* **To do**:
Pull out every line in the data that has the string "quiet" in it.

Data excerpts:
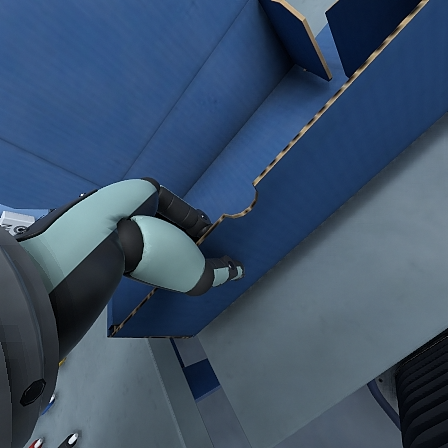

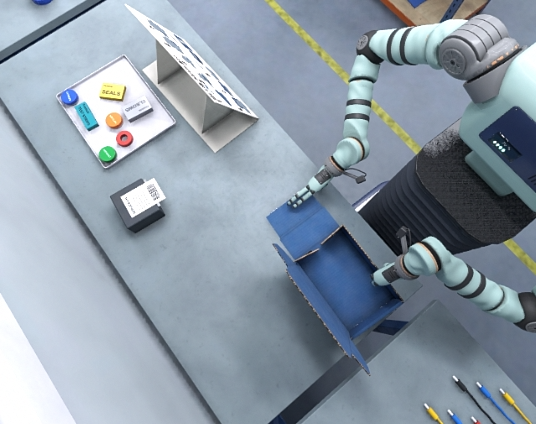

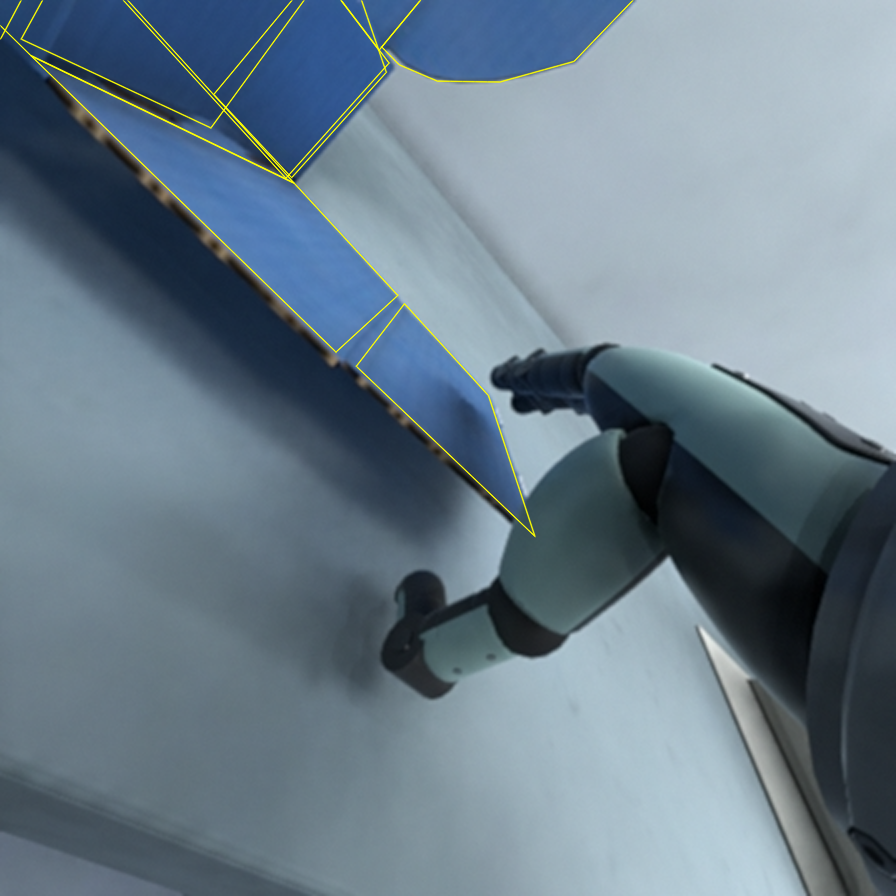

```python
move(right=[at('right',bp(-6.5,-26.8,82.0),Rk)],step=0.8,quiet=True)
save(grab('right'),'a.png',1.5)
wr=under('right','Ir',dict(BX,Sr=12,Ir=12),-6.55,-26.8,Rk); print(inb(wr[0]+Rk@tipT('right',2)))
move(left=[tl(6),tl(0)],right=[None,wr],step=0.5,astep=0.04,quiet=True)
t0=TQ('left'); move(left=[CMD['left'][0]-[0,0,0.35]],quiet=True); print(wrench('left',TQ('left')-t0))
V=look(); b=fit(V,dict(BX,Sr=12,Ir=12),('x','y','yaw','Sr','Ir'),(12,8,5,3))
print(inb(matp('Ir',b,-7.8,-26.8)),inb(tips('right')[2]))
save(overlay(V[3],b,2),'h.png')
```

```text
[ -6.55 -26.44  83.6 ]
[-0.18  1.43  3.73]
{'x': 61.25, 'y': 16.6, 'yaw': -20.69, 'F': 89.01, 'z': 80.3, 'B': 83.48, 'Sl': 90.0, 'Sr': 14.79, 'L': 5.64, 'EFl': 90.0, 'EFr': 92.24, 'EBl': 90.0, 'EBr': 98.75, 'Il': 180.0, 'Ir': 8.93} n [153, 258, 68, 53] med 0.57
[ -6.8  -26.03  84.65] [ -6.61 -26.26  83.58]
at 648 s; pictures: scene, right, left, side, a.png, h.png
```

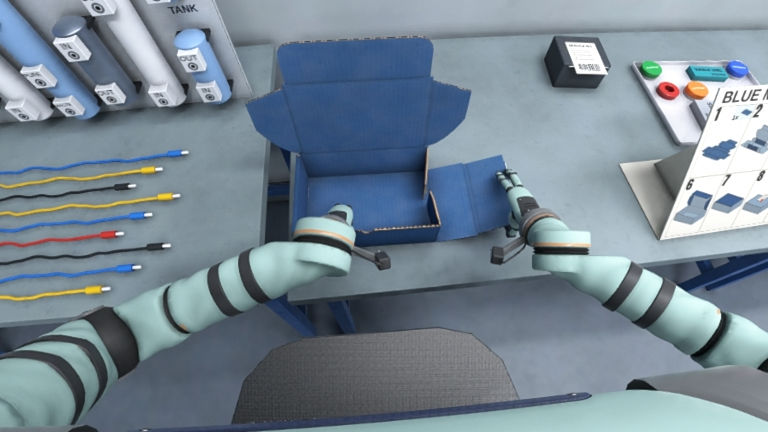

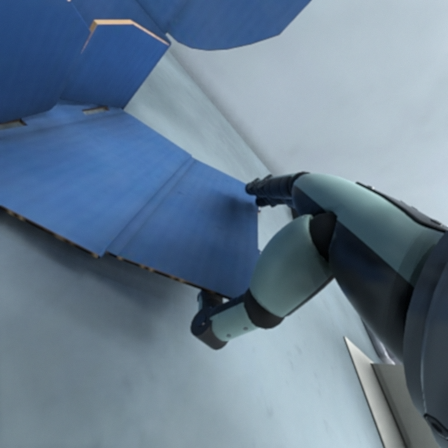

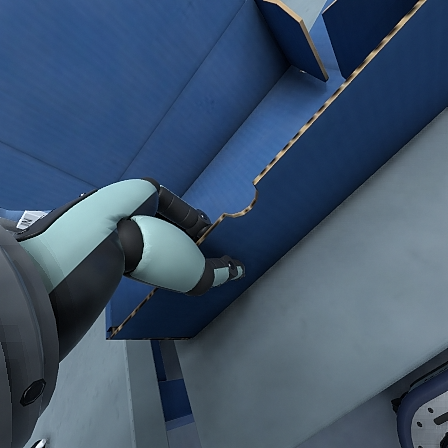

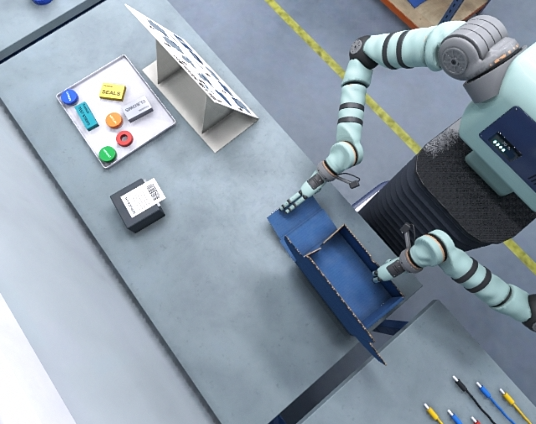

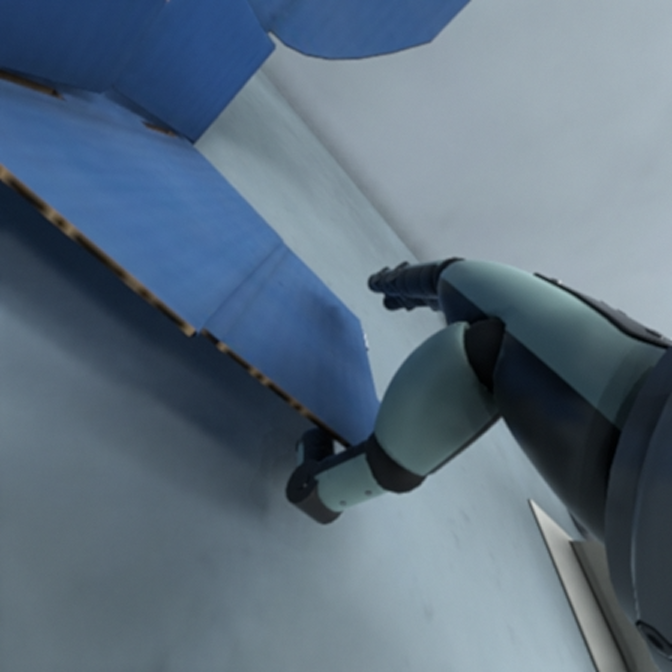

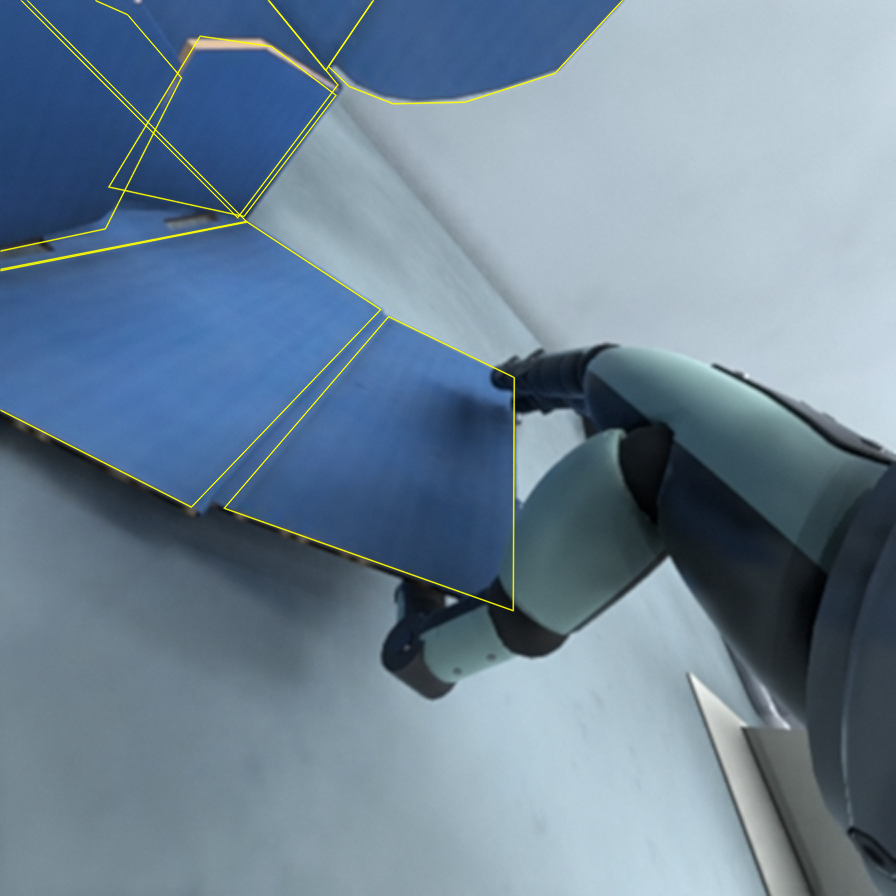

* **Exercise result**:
move(right=[at('right',bp(-6.5,-26.8,82.0),Rk)],step=0.8,quiet=True)
move(left=[tl(6),tl(0)],right=[None,wr],step=0.5,astep=0.04,quiet=True)
t0=TQ('left'); move(left=[CMD['left'][0]-[0,0,0.35]],quiet=True); print(wrench('left',TQ('left')-t0))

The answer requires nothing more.